Noch nicht gelöst ist damit das Problem, dass Kunst vor allem von den Rechtspopulisten gerne als ein Elitenprojekt denunziert wird, das für die hart arbeitende Volksgemeinschaft frei jeglichen Werts sei. Auch in diesem Zusammenhang ist die Europäische Kommission zuletzt aktiv geworden und hat sich intensiver mit der Frage des „Audience Development“ auseinander gesetzt. Ob sie damit hinreichend dem Ruf von Stefan Heidenreich und Magnus Resch Rechnung getragen hat, die in einem Gastbeitrag für die Zeit gefordert haben: „Schluss mit dem Kult der Exklusivität! - Die Kunstwelt muss endlich demokratisch werden. Ein Aufruf zum Neuanfang – für Künstler und Betrachter“ möchte ich in einem nächsten Beitrag zu beantworten versuchen.

In unserer netten kleinen Runde im Depot sind wir nicht nur auf die Neuauflage eines Ost-West-Konfliktes in Europa entlang sozialer Chancenungleichheit zu sprechen gekommen (siehe dazu die Analyse von Ivan Krastev „Das Licht, das erlosch“).
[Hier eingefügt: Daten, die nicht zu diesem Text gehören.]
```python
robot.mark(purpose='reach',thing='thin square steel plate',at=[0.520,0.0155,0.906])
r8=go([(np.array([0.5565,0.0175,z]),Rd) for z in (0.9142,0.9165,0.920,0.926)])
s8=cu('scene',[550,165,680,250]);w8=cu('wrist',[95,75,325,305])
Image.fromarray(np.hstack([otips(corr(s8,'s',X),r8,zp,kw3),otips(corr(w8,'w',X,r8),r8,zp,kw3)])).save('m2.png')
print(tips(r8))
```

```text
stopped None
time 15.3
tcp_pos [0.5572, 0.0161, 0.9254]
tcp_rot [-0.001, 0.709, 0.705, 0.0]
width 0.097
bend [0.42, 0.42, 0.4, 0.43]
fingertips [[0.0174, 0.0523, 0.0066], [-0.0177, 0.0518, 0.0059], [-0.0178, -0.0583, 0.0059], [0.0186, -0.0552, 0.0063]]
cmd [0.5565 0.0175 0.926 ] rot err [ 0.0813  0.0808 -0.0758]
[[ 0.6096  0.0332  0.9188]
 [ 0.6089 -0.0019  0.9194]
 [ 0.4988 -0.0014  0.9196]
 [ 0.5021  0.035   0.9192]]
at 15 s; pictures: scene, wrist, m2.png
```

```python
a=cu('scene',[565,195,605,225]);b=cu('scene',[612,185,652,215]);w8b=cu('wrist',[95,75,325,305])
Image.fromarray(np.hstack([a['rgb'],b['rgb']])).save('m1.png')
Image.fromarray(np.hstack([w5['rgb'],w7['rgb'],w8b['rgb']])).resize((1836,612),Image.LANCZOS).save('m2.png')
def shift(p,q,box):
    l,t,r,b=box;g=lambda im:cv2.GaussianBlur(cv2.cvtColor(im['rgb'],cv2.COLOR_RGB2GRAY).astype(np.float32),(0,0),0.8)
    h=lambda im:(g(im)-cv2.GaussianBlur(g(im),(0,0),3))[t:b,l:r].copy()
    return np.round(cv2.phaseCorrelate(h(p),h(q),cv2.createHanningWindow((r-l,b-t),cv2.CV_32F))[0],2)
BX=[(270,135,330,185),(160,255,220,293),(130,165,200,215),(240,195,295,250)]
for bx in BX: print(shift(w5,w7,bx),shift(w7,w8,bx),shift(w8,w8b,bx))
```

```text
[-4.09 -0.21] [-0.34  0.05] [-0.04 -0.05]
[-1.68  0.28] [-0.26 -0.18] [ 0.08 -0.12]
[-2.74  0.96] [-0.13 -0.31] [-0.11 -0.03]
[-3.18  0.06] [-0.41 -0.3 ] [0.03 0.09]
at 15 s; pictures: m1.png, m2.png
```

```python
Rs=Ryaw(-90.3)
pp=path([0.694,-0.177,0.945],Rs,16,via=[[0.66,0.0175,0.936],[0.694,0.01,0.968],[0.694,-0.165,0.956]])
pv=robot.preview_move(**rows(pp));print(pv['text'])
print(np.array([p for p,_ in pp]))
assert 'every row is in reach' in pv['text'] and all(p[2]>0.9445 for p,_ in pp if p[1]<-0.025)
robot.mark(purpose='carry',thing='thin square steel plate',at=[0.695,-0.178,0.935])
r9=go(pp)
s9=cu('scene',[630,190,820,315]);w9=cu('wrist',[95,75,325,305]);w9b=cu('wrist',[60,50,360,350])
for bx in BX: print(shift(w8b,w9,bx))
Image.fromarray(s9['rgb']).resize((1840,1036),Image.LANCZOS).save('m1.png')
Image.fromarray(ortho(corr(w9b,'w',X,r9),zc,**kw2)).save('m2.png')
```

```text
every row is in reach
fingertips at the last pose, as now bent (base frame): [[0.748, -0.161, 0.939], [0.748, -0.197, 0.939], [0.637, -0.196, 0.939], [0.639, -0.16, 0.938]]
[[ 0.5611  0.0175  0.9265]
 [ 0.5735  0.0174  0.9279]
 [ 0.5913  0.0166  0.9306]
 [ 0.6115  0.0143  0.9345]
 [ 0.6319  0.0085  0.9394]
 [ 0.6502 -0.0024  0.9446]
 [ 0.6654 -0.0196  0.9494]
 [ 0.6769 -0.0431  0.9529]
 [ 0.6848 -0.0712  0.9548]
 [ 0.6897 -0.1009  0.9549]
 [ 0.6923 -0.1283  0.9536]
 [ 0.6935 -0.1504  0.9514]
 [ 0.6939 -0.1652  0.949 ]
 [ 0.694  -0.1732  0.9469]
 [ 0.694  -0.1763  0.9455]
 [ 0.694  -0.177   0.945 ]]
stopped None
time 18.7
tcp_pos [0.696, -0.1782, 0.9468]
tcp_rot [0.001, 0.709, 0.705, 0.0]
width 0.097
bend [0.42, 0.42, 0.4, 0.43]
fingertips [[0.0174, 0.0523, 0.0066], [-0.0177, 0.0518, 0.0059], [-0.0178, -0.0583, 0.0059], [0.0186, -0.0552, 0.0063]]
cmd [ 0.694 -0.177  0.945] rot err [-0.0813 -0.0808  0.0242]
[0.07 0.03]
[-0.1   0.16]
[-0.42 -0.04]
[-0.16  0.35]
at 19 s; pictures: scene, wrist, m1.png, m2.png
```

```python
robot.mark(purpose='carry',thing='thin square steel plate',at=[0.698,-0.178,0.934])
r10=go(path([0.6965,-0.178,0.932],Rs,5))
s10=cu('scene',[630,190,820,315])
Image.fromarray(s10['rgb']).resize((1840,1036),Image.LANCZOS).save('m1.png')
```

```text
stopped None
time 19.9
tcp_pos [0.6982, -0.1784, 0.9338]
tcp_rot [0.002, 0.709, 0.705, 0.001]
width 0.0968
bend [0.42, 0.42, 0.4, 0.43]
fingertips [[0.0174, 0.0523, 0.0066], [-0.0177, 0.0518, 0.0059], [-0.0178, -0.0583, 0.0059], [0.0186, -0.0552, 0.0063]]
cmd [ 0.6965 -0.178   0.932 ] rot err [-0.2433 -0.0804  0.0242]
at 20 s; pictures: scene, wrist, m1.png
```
Angesprochen haben wir auch den Umstand, dass sich in der neuen Kommission von Ursula von der Leyen kein/e Kommissar/Kommissarin für Kultur findet. Als Reaktion darauf hat André Wilkens davon berichtet, dass die European Cultural Foundation drauf und dran ist, ihrerseits einen Kommissar/Kommissarin für Kultur zu bestellen. Interessierte können sich bewerben und versuchen, in zivilgesellschaftlichem Auftrag die Aufgabe „to make with culture Europe a better and more resilient place, zu erfüllen, die die Kommission ganz offensichtlich nicht mehr wahrnehmen will. Da wird also noch einmal eine Spielwiese eröffnet, um den Wahrheitsbeweis für eine fortbestehende Wirksamkeit eines umfassend integrativen Kulturbegriffs anzutreten.

Lieber wäre mir freilich, wir fänden neue Wege der Politisierung einer Kultur, deren Akteur*innen in Zeiten des Wiedererstarkens einer rechten Hegemonie aus historischer Anschauung um ihre Gefährlichkeit wissen und danach handeln. Das Ausbleiben eines Publikums am vergangenen Dienstag muss ich dahingehend deuten, dass eine solche Übung – schon in Ermangelung überzeugender politischer Partner*innen – zur Zeit als nur wenig verlockend angesehen wird.

Dem Depot wünsche ich alles Gute zu ihrem 25-jährigen Bestehen; uns allen wieder mehr Menschen, die bereit sind, sich in kritischer Weise mit Kulturpolitik auseinander zu setzen.